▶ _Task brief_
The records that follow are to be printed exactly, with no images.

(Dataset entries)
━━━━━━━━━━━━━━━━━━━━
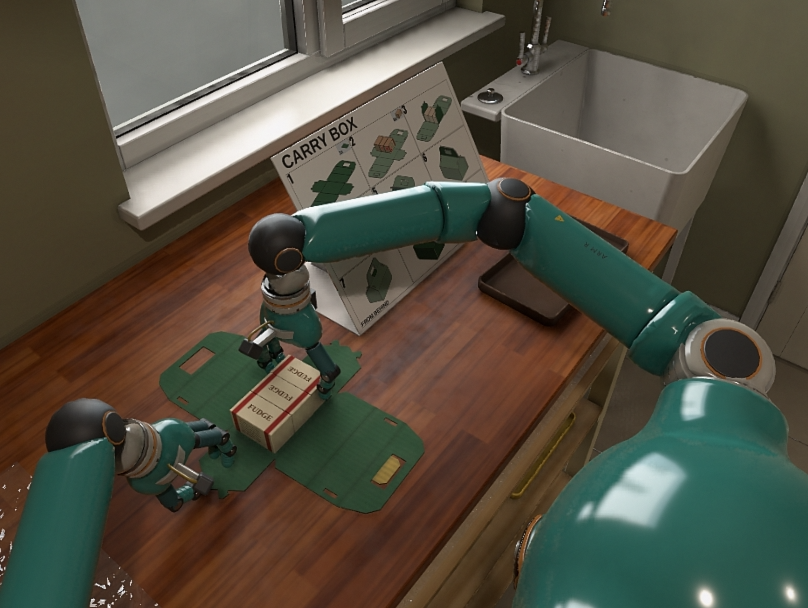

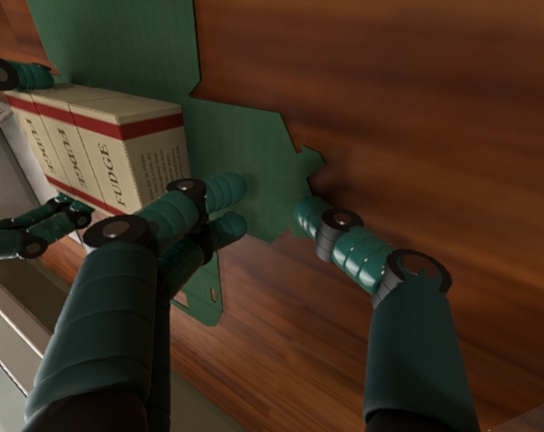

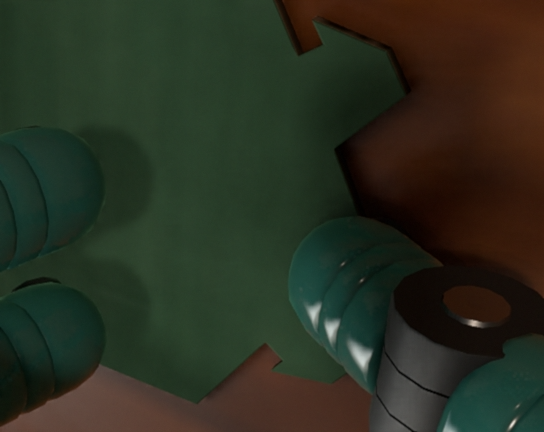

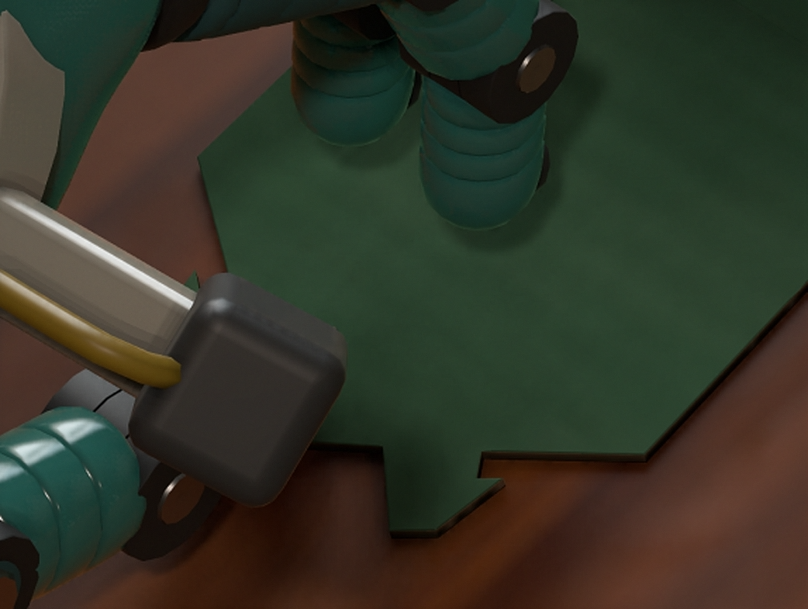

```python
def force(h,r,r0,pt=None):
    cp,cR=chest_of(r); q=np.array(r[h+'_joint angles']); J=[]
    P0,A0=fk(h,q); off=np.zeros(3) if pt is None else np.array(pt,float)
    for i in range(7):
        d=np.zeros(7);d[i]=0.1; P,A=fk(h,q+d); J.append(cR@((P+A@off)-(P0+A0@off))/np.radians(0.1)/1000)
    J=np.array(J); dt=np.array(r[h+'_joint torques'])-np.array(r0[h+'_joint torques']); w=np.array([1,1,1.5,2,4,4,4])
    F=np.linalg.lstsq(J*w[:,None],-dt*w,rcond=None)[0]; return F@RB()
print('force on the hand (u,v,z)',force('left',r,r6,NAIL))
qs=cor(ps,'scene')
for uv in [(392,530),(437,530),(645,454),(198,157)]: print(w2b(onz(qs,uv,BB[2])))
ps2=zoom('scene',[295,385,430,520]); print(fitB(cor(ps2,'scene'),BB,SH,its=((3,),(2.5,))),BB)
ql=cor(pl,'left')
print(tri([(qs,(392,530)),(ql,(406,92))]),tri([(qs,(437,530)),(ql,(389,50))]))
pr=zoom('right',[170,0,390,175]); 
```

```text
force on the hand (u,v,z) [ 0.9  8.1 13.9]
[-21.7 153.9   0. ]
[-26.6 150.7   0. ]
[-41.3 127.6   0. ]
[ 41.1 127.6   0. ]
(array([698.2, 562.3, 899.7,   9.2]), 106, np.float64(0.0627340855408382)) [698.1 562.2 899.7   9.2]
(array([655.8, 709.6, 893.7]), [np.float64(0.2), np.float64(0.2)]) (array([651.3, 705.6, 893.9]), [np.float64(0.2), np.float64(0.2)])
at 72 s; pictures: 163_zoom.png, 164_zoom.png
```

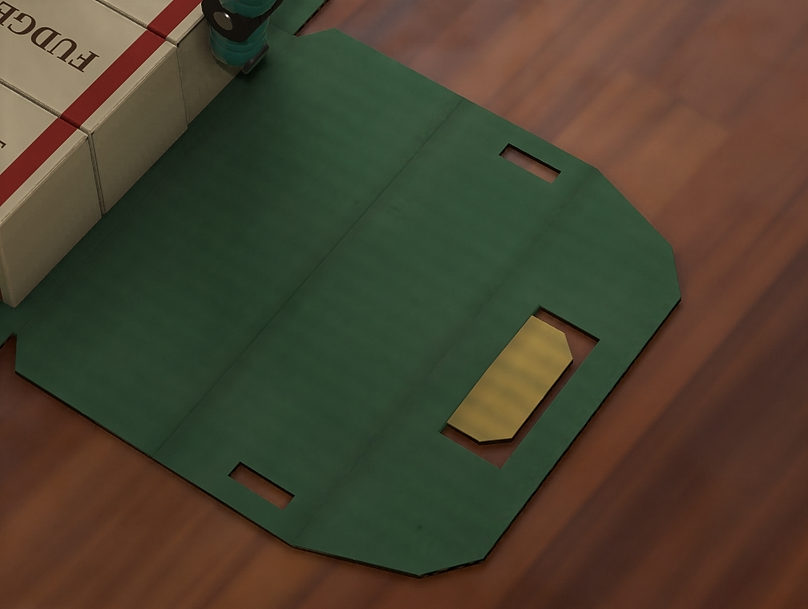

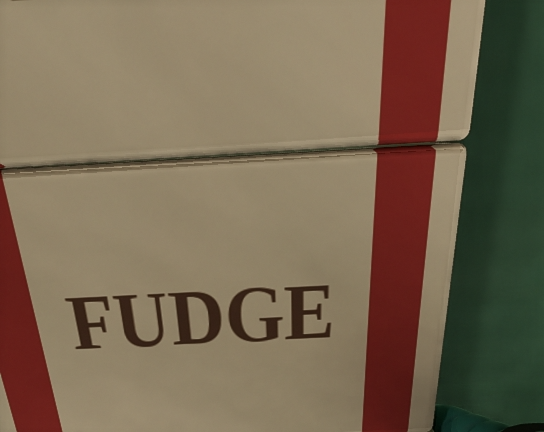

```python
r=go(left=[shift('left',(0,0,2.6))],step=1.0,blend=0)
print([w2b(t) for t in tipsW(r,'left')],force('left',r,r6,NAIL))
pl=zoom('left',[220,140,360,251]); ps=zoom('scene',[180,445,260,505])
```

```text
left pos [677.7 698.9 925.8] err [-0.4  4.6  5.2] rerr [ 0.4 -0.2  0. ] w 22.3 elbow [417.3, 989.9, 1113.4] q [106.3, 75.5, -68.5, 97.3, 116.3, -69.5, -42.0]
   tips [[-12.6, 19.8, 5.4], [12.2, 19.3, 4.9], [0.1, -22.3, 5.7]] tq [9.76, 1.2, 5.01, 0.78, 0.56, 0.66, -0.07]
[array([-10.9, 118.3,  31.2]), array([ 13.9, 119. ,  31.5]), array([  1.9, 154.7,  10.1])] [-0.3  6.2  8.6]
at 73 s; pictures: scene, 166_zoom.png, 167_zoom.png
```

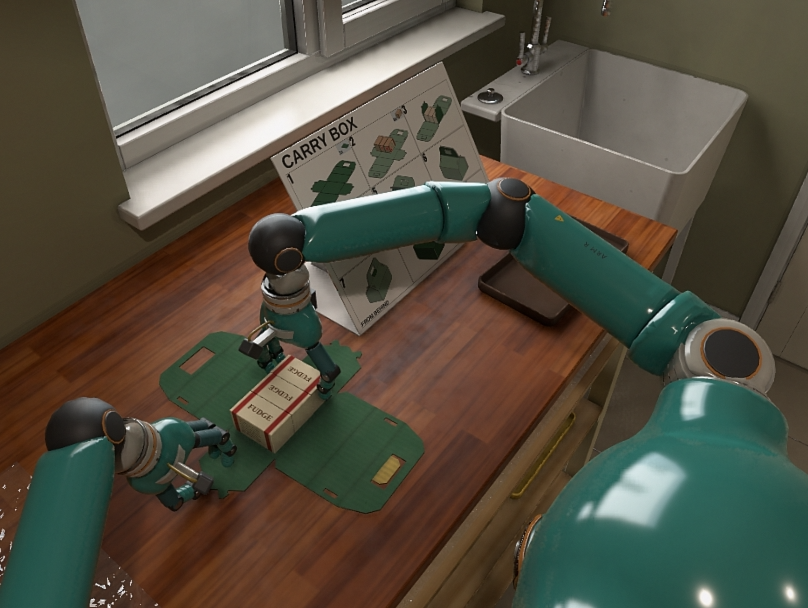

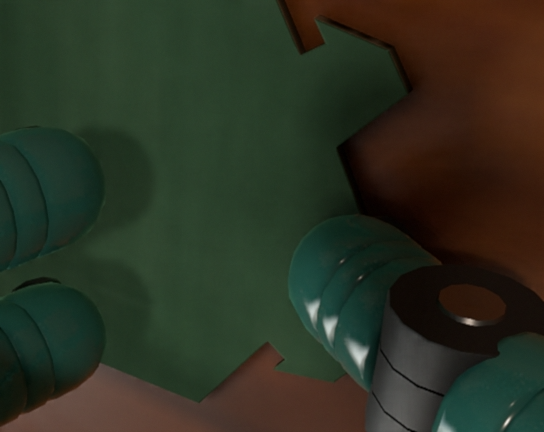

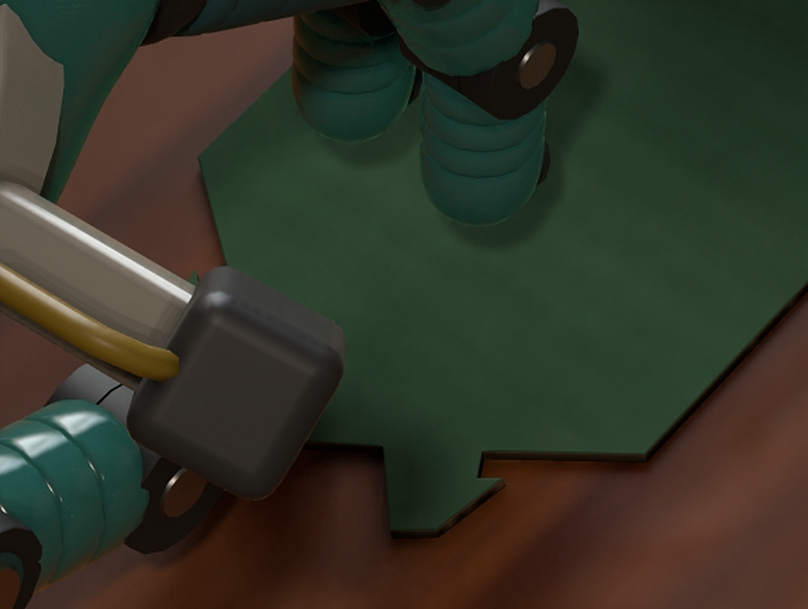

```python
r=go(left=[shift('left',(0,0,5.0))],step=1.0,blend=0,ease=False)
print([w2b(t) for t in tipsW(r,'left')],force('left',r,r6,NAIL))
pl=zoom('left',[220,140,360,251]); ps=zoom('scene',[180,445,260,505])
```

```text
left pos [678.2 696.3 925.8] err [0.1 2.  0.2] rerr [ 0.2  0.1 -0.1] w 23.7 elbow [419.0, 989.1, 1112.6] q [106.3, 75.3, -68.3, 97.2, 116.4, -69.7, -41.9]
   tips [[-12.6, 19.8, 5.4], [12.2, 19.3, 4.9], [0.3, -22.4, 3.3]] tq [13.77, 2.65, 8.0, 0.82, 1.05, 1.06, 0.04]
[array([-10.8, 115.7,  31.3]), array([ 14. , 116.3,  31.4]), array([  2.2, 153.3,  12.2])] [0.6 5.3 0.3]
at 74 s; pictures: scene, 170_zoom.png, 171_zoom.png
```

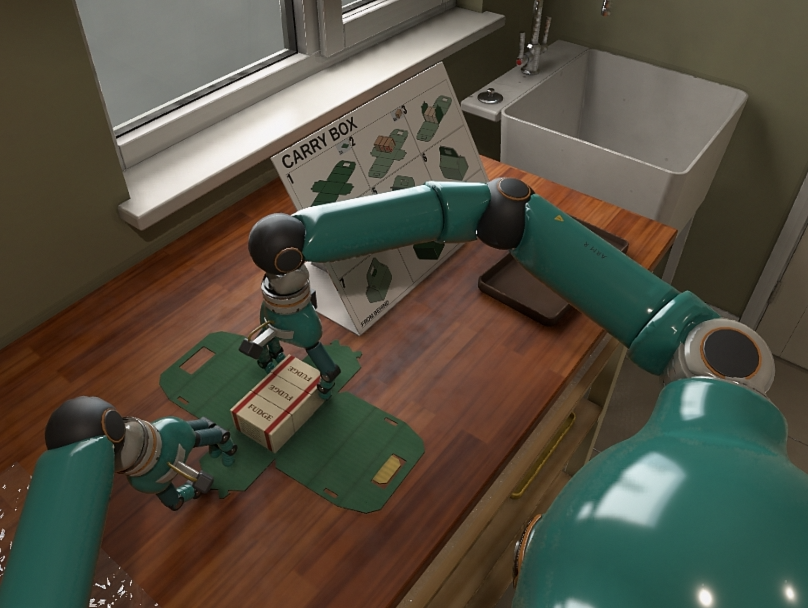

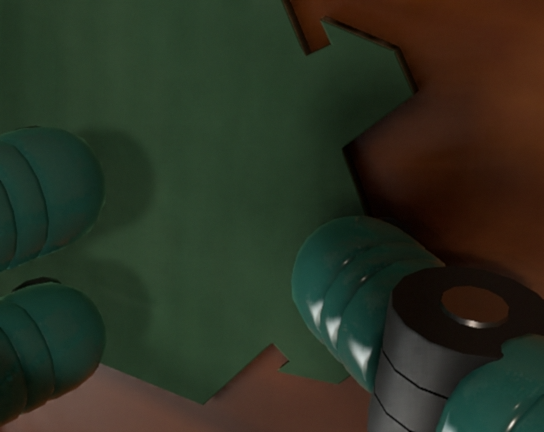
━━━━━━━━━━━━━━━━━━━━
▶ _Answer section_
```python
def force(h,r,r0,pt=None):
    cp,cR=chest_of(r); q=np.array(r[h+'_joint angles']); J=[]
    P0,A0=fk(h,q); off=np.zeros(3) if pt is None else np.array(pt,float)
    for i in range(7):
        d=np.zeros(7);d[i]=0.1; P,A=fk(h,q+d); J.append(cR@((P+A@off)-(P0+A0@off))/np.radians(0.1)/1000)
    J=np.array(J); dt=np.array(r[h+'_joint torques'])-np.array(r0[h+'_joint torques']); w=np.array([1,1,1.5,2,4,4,4])
    F=np.linalg.lstsq(J*w[:,None],-dt*w,rcond=None)[0]; return F@RB()
print('force on the hand (u,v,z)',force('left',r,r6,NAIL))
qs=cor(ps,'scene')
for uv in [(392,530),(437,530),(645,454),(198,157)]: print(w2b(onz(qs,uv,BB[2])))
ps2=zoom('scene',[295,385,430,520]); print(fitB(cor(ps2,'scene'),BB,SH,its=((3,),(2.5,))),BB)
ql=cor(pl,'left')
print(tri([(qs,(392,530)),(ql,(406,92))]),tri([(qs,(437,530)),(ql,(389,50))]))
pr=zoom('right',[170,0,390,175]); 
```

```text
force on the hand (u,v,z) [ 0.9  8.1 13.9]
[-21.7 153.9   0. ]
[-26.6 150.7   0. ]
[-41.3 127.6   0. ]
[ 41.1 127.6   0. ]
(array([698.2, 562.3, 899.7,   9.2]), 106, np.float64(0.0627340855408382)) [698.1 562.2 899.7   9.2]
(array([655.8, 709.6, 893.7]), [np.float64(0.2), np.float64(0.2)]) (array([651.3, 705.6, 893.9]), [np.float64(0.2), np.float64(0.2)])
at 72 s; pictures: 163_zoom.png, 164_zoom.png
```



```python
r=go(left=[shift('left',(0,0,2.6))],step=1.0,blend=0)
print([w2b(t) for t in tipsW(r,'left')],force('left',r,r6,NAIL))
pl=zoom('left',[220,140,360,251]); ps=zoom('scene',[180,445,260,505])
```

```text
left pos [677.7 698.9 925.8] err [-0.4  4.6  5.2] rerr [ 0.4 -0.2  0. ] w 22.3 elbow [417.3, 989.9, 1113.4] q [106.3, 75.5, -68.5, 97.3, 116.3, -69.5, -42.0]
   tips [[-12.6, 19.8, 5.4], [12.2, 19.3, 4.9], [0.1, -22.3, 5.7]] tq [9.76, 1.2, 5.01, 0.78, 0.56, 0.66, -0.07]
[array([-10.9, 118.3,  31.2]), array([ 13.9, 119. ,  31.5]), array([  1.9, 154.7,  10.1])] [-0.3  6.2  8.6]
at 73 s; pictures: scene, 166_zoom.png, 167_zoom.png
```




```python
r=go(left=[shift('left',(0,0,5.0))],step=1.0,blend=0,ease=False)
print([w2b(t) for t in tipsW(r,'left')],force('left',r,r6,NAIL))
pl=zoom('left',[220,140,360,251]); ps=zoom('scene',[180,445,260,505])
```

```text
left pos [678.2 696.3 925.8] err [0.1 2.  0.2] rerr [ 0.2  0.1 -0.1] w 23.7 elbow [419.0, 989.1, 1112.6] q [106.3, 75.3, -68.3, 97.2, 116.4, -69.7, -41.9]
   tips [[-12.6, 19.8, 5.4], [12.2, 19.3, 4.9], [0.3, -22.4, 3.3]] tq [13.77, 2.65, 8.0, 0.82, 1.05, 1.06, 0.04]
[array([-10.8, 115.7,  31.3]), array([ 14. , 116.3,  31.4]), array([  2.2, 153.3,  12.2])] [0.6 5.3 0.3]
at 74 s; pictures: scene, 170_zoom.png, 171_zoom.png
```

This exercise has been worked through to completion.